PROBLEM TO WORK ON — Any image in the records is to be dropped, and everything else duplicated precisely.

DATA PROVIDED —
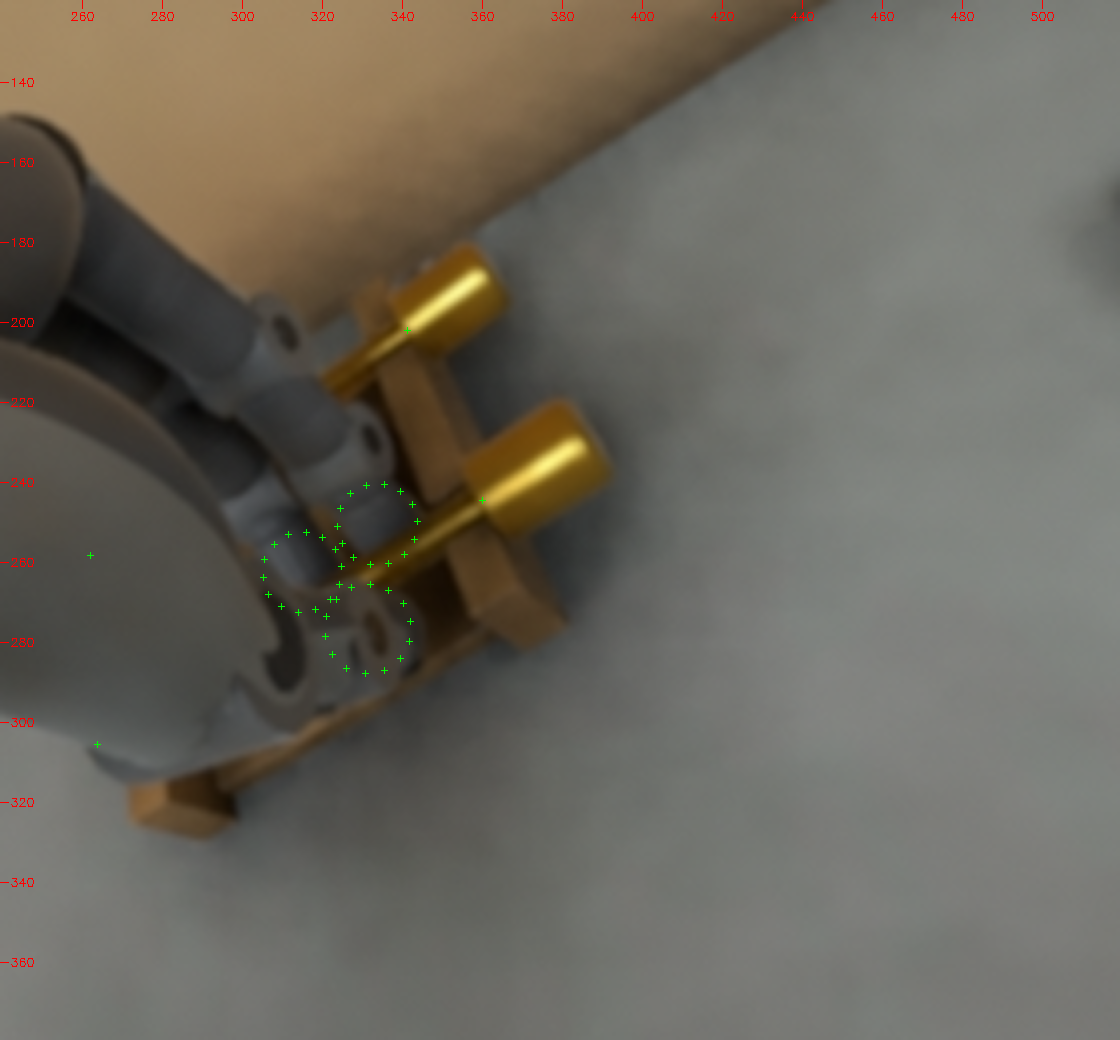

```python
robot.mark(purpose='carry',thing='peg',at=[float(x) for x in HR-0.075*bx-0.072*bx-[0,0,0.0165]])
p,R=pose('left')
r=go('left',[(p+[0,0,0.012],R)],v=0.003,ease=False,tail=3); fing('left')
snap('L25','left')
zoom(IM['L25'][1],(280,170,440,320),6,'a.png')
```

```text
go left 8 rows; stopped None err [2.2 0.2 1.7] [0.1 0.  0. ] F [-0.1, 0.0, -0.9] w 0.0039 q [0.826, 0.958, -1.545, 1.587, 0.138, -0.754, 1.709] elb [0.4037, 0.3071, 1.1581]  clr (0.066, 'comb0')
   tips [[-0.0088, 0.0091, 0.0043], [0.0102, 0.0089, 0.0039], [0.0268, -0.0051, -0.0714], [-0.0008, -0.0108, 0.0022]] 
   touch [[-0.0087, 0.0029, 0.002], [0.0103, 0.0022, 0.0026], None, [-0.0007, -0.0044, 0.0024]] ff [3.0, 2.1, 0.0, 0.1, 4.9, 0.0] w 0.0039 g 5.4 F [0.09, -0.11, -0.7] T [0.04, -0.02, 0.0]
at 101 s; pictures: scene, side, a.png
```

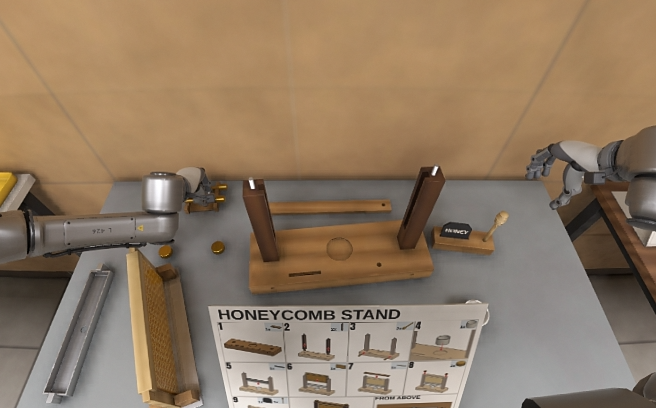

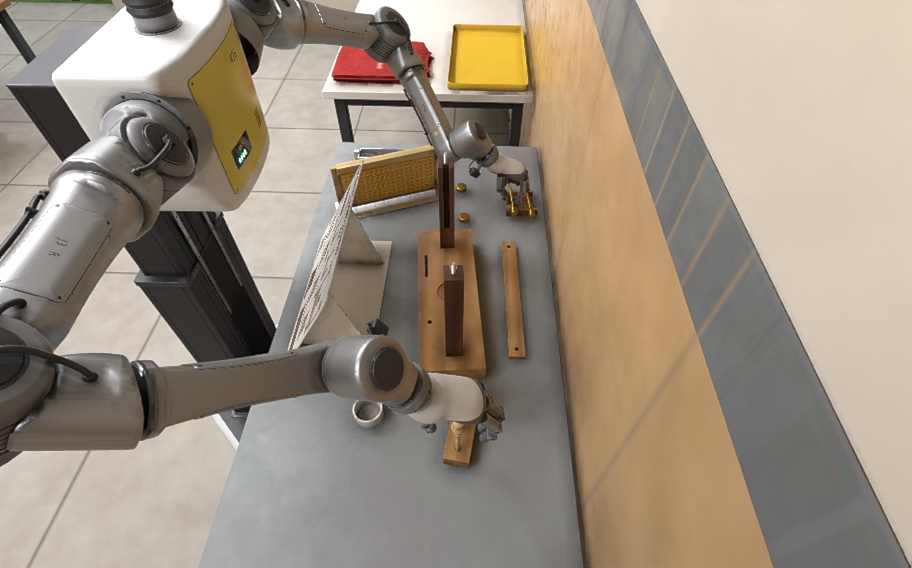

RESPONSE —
```python
robot.mark(purpose='carry',thing='peg',at=[float(x) for x in HR-0.075*bx-0.072*bx-[0,0,0.0165]])
p,R=pose('left')
r=go('left',[(p+[0,0,0.012],R)],v=0.003,ease=False,tail=3); fing('left')
snap('L25','left')
zoom(IM['L25'][1],(280,170,440,320),6,'a.png')
```

```text
go left 8 rows; stopped None err [2.2 0.2 1.7] [0.1 0.  0. ] F [-0.1, 0.0, -0.9] w 0.0039 q [0.826, 0.958, -1.545, 1.587, 0.138, -0.754, 1.709] elb [0.4037, 0.3071, 1.1581]  clr (0.066, 'comb0')
   tips [[-0.0088, 0.0091, 0.0043], [0.0102, 0.0089, 0.0039], [0.0268, -0.0051, -0.0714], [-0.0008, -0.0108, 0.0022]] 
   touch [[-0.0087, 0.0029, 0.002], [0.0103, 0.0022, 0.0026], None, [-0.0007, -0.0044, 0.0024]] ff [3.0, 2.1, 0.0, 0.1, 4.9, 0.0] w 0.0039 g 5.4 F [0.09, -0.11, -0.7] T [0.04, -0.02, 0.0]
at 101 s; pictures: scene, side, a.png
```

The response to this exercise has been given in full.